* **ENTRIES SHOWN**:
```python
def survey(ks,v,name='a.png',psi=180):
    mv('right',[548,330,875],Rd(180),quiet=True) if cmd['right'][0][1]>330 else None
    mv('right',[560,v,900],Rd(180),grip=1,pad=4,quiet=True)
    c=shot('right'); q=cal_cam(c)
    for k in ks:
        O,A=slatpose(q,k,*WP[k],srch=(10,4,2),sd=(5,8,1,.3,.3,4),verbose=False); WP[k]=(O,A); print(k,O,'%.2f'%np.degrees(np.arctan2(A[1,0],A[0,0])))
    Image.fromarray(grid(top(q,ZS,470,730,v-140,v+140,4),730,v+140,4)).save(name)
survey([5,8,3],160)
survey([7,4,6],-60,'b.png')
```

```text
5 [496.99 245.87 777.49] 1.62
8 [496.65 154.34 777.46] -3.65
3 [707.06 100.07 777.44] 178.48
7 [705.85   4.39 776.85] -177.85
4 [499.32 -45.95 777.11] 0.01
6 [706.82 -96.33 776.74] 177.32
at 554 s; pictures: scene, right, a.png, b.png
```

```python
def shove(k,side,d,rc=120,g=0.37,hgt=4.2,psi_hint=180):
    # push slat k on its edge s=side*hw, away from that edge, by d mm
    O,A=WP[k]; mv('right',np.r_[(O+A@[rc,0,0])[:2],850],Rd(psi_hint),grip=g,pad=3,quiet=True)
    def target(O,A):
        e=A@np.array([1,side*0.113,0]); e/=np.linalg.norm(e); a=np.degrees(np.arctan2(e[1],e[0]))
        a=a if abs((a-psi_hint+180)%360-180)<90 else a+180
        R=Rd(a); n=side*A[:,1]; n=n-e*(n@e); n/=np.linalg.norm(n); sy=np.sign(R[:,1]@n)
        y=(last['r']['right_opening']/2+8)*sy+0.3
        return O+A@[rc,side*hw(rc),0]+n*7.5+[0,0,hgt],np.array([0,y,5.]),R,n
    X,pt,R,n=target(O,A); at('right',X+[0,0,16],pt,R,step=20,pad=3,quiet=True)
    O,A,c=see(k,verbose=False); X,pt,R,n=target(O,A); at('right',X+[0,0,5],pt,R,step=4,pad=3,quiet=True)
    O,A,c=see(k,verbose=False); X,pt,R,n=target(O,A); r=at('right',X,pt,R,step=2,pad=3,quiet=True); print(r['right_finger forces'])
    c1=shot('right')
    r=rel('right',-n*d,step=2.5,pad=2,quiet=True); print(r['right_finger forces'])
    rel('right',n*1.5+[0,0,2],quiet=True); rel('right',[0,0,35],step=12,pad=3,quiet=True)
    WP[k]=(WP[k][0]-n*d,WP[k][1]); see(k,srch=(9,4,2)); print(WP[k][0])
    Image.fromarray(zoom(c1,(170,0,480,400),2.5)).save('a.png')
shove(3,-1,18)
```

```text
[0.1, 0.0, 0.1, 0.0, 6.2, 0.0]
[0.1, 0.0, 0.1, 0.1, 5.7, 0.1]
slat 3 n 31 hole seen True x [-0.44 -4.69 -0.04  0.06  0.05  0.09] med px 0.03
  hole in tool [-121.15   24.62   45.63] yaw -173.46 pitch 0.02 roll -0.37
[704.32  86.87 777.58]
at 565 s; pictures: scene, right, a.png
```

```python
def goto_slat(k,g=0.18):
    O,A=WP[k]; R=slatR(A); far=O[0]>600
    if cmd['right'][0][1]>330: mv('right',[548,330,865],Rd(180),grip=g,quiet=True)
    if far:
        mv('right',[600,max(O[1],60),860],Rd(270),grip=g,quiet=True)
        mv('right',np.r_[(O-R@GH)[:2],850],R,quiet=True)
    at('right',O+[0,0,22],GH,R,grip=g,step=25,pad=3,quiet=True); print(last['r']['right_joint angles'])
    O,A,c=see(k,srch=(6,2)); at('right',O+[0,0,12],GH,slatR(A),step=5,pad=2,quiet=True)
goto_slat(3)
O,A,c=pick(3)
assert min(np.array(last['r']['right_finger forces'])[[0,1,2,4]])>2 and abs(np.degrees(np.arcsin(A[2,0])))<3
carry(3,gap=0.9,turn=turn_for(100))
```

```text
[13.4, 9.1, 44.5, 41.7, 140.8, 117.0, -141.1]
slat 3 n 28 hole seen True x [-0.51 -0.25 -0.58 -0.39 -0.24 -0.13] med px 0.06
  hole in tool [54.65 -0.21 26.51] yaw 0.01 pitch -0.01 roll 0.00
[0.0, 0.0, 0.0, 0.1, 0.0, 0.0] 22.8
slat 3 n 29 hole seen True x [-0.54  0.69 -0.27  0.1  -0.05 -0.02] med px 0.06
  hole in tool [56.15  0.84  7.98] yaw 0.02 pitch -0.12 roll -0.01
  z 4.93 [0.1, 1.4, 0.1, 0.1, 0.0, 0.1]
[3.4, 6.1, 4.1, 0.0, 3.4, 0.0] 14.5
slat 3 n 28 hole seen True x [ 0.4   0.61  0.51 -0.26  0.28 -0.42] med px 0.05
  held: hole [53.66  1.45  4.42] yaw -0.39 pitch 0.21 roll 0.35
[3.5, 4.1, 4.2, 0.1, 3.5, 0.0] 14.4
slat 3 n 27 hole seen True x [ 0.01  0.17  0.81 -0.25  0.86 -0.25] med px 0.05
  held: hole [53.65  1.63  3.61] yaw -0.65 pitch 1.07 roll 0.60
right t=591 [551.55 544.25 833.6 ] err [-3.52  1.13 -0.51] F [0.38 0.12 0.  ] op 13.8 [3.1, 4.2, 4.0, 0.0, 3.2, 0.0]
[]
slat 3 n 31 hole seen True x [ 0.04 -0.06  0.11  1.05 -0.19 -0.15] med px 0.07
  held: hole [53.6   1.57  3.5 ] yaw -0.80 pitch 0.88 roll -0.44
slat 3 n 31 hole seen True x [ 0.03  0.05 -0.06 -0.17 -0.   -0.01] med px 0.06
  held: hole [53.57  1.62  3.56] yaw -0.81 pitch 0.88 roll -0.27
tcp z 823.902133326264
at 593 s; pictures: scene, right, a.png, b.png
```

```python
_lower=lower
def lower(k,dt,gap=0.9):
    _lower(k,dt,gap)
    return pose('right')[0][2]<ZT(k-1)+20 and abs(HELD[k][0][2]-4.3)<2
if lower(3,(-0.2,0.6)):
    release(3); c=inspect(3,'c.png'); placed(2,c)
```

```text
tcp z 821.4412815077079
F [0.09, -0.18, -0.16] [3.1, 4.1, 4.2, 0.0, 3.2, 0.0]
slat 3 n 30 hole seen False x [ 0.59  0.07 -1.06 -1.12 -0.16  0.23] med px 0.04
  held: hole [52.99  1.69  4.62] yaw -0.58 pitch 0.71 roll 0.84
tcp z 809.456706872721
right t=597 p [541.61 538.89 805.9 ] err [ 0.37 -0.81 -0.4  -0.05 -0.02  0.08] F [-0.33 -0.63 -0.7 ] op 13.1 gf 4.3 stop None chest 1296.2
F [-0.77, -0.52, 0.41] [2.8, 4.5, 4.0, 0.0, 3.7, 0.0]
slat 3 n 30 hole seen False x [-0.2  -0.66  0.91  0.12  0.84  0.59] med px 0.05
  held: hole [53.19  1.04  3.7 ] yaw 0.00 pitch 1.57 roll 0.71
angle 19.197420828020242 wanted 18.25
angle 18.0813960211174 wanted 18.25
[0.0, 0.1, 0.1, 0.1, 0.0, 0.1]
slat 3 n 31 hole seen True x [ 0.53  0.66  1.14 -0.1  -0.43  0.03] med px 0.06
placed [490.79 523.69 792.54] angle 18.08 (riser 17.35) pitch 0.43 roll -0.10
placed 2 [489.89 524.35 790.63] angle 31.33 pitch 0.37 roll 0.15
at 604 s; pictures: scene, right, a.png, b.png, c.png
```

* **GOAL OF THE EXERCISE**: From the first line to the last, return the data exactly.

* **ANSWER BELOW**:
```python
def survey(ks,v,name='a.png',psi=180):
    mv('right',[548,330,875],Rd(180),quiet=True) if cmd['right'][0][1]>330 else None
    mv('right',[560,v,900],Rd(180),grip=1,pad=4,quiet=True)
    c=shot('right'); q=cal_cam(c)
    for k in ks:
        O,A=slatpose(q,k,*WP[k],srch=(10,4,2),sd=(5,8,1,.3,.3,4),verbose=False); WP[k]=(O,A); print(k,O,'%.2f'%np.degrees(np.arctan2(A[1,0],A[0,0])))
    Image.fromarray(grid(top(q,ZS,470,730,v-140,v+140,4),730,v+140,4)).save(name)
survey([5,8,3],160)
survey([7,4,6],-60,'b.png')
```

```text
5 [496.99 245.87 777.49] 1.62
8 [496.65 154.34 777.46] -3.65
3 [707.06 100.07 777.44] 178.48
7 [705.85   4.39 776.85] -177.85
4 [499.32 -45.95 777.11] 0.01
6 [706.82 -96.33 776.74] 177.32
at 554 s; pictures: scene, right, a.png, b.png
```

```python
def shove(k,side,d,rc=120,g=0.37,hgt=4.2,psi_hint=180):
    # push slat k on its edge s=side*hw, away from that edge, by d mm
    O,A=WP[k]; mv('right',np.r_[(O+A@[rc,0,0])[:2],850],Rd(psi_hint),grip=g,pad=3,quiet=True)
    def target(O,A):
        e=A@np.array([1,side*0.113,0]); e/=np.linalg.norm(e); a=np.degrees(np.arctan2(e[1],e[0]))
        a=a if abs((a-psi_hint+180)%360-180)<90 else a+180
        R=Rd(a); n=side*A[:,1]; n=n-e*(n@e); n/=np.linalg.norm(n); sy=np.sign(R[:,1]@n)
        y=(last['r']['right_opening']/2+8)*sy+0.3
        return O+A@[rc,side*hw(rc),0]+n*7.5+[0,0,hgt],np.array([0,y,5.]),R,n
    X,pt,R,n=target(O,A); at('right',X+[0,0,16],pt,R,step=20,pad=3,quiet=True)
    O,A,c=see(k,verbose=False); X,pt,R,n=target(O,A); at('right',X+[0,0,5],pt,R,step=4,pad=3,quiet=True)
    O,A,c=see(k,verbose=False); X,pt,R,n=target(O,A); r=at('right',X,pt,R,step=2,pad=3,quiet=True); print(r['right_finger forces'])
    c1=shot('right')
    r=rel('right',-n*d,step=2.5,pad=2,quiet=True); print(r['right_finger forces'])
    rel('right',n*1.5+[0,0,2],quiet=True); rel('right',[0,0,35],step=12,pad=3,quiet=True)
    WP[k]=(WP[k][0]-n*d,WP[k][1]); see(k,srch=(9,4,2)); print(WP[k][0])
    Image.fromarray(zoom(c1,(170,0,480,400),2.5)).save('a.png')
shove(3,-1,18)
```

```text
[0.1, 0.0, 0.1, 0.0, 6.2, 0.0]
[0.1, 0.0, 0.1, 0.1, 5.7, 0.1]
slat 3 n 31 hole seen True x [-0.44 -4.69 -0.04  0.06  0.05  0.09] med px 0.03
  hole in tool [-121.15   24.62   45.63] yaw -173.46 pitch 0.02 roll -0.37
[704.32  86.87 777.58]
at 565 s; pictures: scene, right, a.png
```

```python
def goto_slat(k,g=0.18):
    O,A=WP[k]; R=slatR(A); far=O[0]>600
    if cmd['right'][0][1]>330: mv('right',[548,330,865],Rd(180),grip=g,quiet=True)
    if far:
        mv('right',[600,max(O[1],60),860],Rd(270),grip=g,quiet=True)
        mv('right',np.r_[(O-R@GH)[:2],850],R,quiet=True)
    at('right',O+[0,0,22],GH,R,grip=g,step=25,pad=3,quiet=True); print(last['r']['right_joint angles'])
    O,A,c=see(k,srch=(6,2)); at('right',O+[0,0,12],GH,slatR(A),step=5,pad=2,quiet=True)
goto_slat(3)
O,A,c=pick(3)
assert min(np.array(last['r']['right_finger forces'])[[0,1,2,4]])>2 and abs(np.degrees(np.arcsin(A[2,0])))<3
carry(3,gap=0.9,turn=turn_for(100))
```

```text
[13.4, 9.1, 44.5, 41.7, 140.8, 117.0, -141.1]
slat 3 n 28 hole seen True x [-0.51 -0.25 -0.58 -0.39 -0.24 -0.13] med px 0.06
  hole in tool [54.65 -0.21 26.51] yaw 0.01 pitch -0.01 roll 0.00
[0.0, 0.0, 0.0, 0.1, 0.0, 0.0] 22.8
slat 3 n 29 hole seen True x [-0.54  0.69 -0.27  0.1  -0.05 -0.02] med px 0.06
  hole in tool [56.15  0.84  7.98] yaw 0.02 pitch -0.12 roll -0.01
  z 4.93 [0.1, 1.4, 0.1, 0.1, 0.0, 0.1]
[3.4, 6.1, 4.1, 0.0, 3.4, 0.0] 14.5
slat 3 n 28 hole seen True x [ 0.4   0.61  0.51 -0.26  0.28 -0.42] med px 0.05
  held: hole [53.66  1.45  4.42] yaw -0.39 pitch 0.21 roll 0.35
[3.5, 4.1, 4.2, 0.1, 3.5, 0.0] 14.4
slat 3 n 27 hole seen True x [ 0.01  0.17  0.81 -0.25  0.86 -0.25] med px 0.05
  held: hole [53.65  1.63  3.61] yaw -0.65 pitch 1.07 roll 0.60
right t=591 [551.55 544.25 833.6 ] err [-3.52  1.13 -0.51] F [0.38 0.12 0.  ] op 13.8 [3.1, 4.2, 4.0, 0.0, 3.2, 0.0]
[]
slat 3 n 31 hole seen True x [ 0.04 -0.06  0.11  1.05 -0.19 -0.15] med px 0.07
  held: hole [53.6   1.57  3.5 ] yaw -0.80 pitch 0.88 roll -0.44
slat 3 n 31 hole seen True x [ 0.03  0.05 -0.06 -0.17 -0.   -0.01] med px 0.06
  held: hole [53.57  1.62  3.56] yaw -0.81 pitch 0.88 roll -0.27
tcp z 823.902133326264
at 593 s; pictures: scene, right, a.png, b.png
```

```python
_lower=lower
def lower(k,dt,gap=0.9):
    _lower(k,dt,gap)
    return pose('right')[0][2]<ZT(k-1)+20 and abs(HELD[k][0][2]-4.3)<2
if lower(3,(-0.2,0.6)):
    release(3); c=inspect(3,'c.png'); placed(2,c)
```

```text
tcp z 821.4412815077079
F [0.09, -0.18, -0.16] [3.1, 4.1, 4.2, 0.0, 3.2, 0.0]
slat 3 n 30 hole seen False x [ 0.59  0.07 -1.06 -1.12 -0.16  0.23] med px 0.04
  held: hole [52.99  1.69  4.62] yaw -0.58 pitch 0.71 roll 0.84
tcp z 809.456706872721
right t=597 p [541.61 538.89 805.9 ] err [ 0.37 -0.81 -0.4  -0.05 -0.02  0.08] F [-0.33 -0.63 -0.7 ] op 13.1 gf 4.3 stop None chest 1296.2
F [-0.77, -0.52, 0.41] [2.8, 4.5, 4.0, 0.0, 3.7, 0.0]
slat 3 n 30 hole seen False x [-0.2  -0.66  0.91  0.12  0.84  0.59] med px 0.05
  held: hole [53.19  1.04  3.7 ] yaw 0.00 pitch 1.57 roll 0.71
angle 19.197420828020242 wanted 18.25
angle 18.0813960211174 wanted 18.25
[0.0, 0.1, 0.1, 0.1, 0.0, 0.1]
slat 3 n 31 hole seen True x [ 0.53  0.66  1.14 -0.1  -0.43  0.03] med px 0.06
placed [490.79 523.69 792.54] angle 18.08 (riser 17.35) pitch 0.43 roll -0.10
placed 2 [489.89 524.35 790.63] angle 31.33 pitch 0.37 roll 0.15
at 604 s; pictures: scene, right, a.png, b.png, c.png
```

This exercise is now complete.